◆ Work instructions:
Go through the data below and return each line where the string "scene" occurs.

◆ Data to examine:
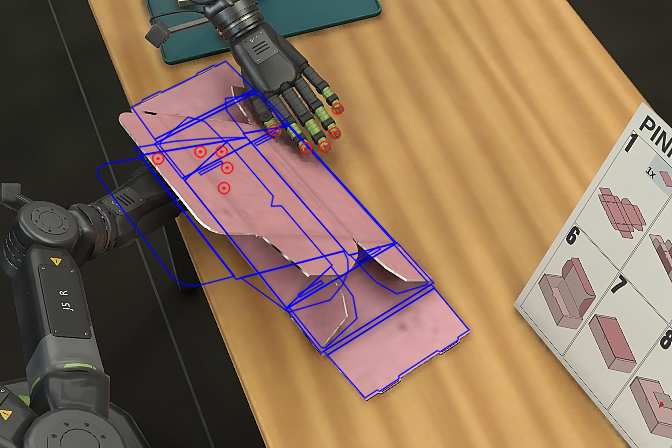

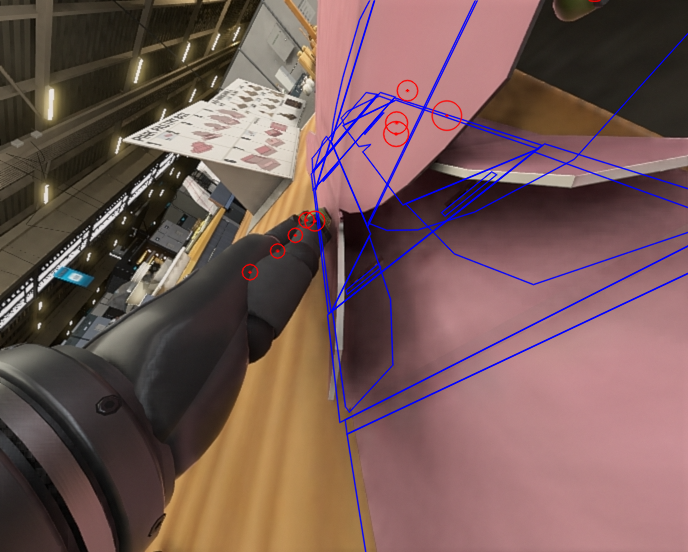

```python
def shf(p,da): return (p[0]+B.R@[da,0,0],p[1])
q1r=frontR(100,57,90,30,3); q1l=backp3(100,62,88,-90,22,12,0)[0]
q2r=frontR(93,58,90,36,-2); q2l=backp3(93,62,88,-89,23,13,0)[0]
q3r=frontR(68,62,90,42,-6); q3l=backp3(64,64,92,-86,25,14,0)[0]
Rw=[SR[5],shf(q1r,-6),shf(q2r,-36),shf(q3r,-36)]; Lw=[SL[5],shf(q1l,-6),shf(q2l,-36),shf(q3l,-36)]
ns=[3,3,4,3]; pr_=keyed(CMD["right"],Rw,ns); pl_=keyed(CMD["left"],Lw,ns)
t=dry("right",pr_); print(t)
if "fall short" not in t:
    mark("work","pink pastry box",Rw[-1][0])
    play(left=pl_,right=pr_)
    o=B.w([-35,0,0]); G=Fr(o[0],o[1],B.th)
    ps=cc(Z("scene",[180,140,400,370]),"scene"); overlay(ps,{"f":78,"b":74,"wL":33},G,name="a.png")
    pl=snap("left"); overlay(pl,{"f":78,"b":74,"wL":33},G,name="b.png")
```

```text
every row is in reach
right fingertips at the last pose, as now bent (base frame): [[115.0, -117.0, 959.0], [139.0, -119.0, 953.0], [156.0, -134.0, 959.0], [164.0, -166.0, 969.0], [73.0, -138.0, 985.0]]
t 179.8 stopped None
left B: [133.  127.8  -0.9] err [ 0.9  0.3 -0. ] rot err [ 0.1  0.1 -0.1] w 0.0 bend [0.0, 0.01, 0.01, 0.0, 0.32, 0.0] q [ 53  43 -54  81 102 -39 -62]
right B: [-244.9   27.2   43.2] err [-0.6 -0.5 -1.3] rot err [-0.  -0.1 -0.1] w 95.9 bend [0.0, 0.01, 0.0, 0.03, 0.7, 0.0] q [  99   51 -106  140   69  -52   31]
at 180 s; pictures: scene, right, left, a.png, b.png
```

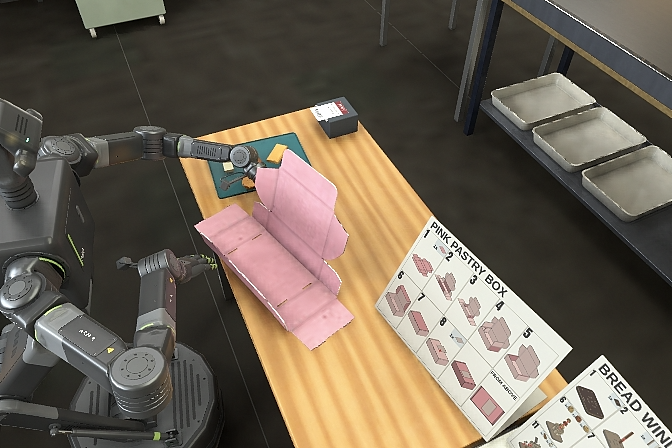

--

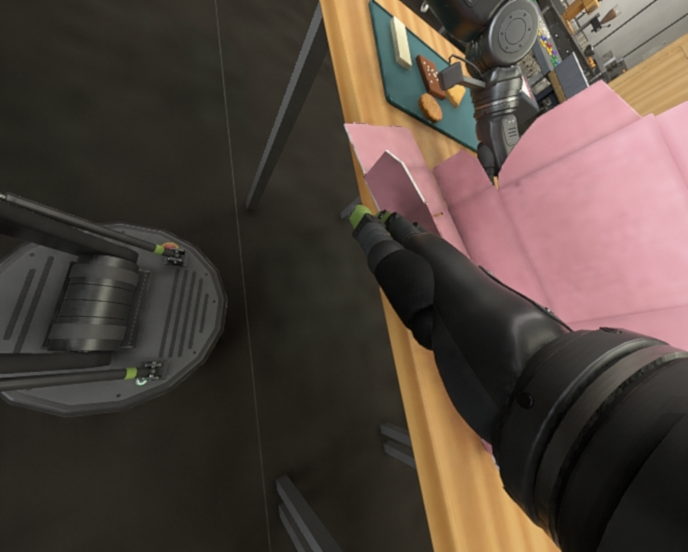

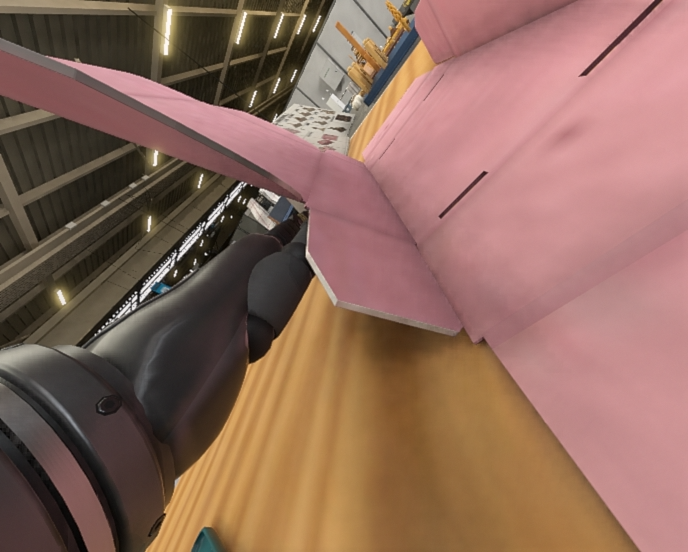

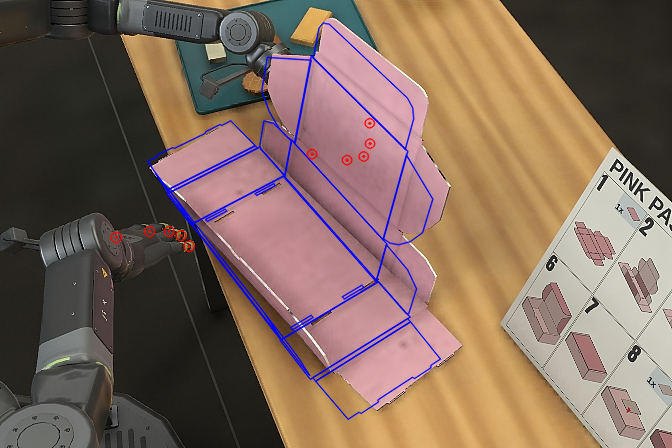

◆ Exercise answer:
    ps=cc(Z("scene",[180,140,400,370]),"scene"); overlay(ps,{"f":78,"b":74,"wL":33},G,name="a.png")
at 180 s; pictures: scene, right, left, a.png, b.png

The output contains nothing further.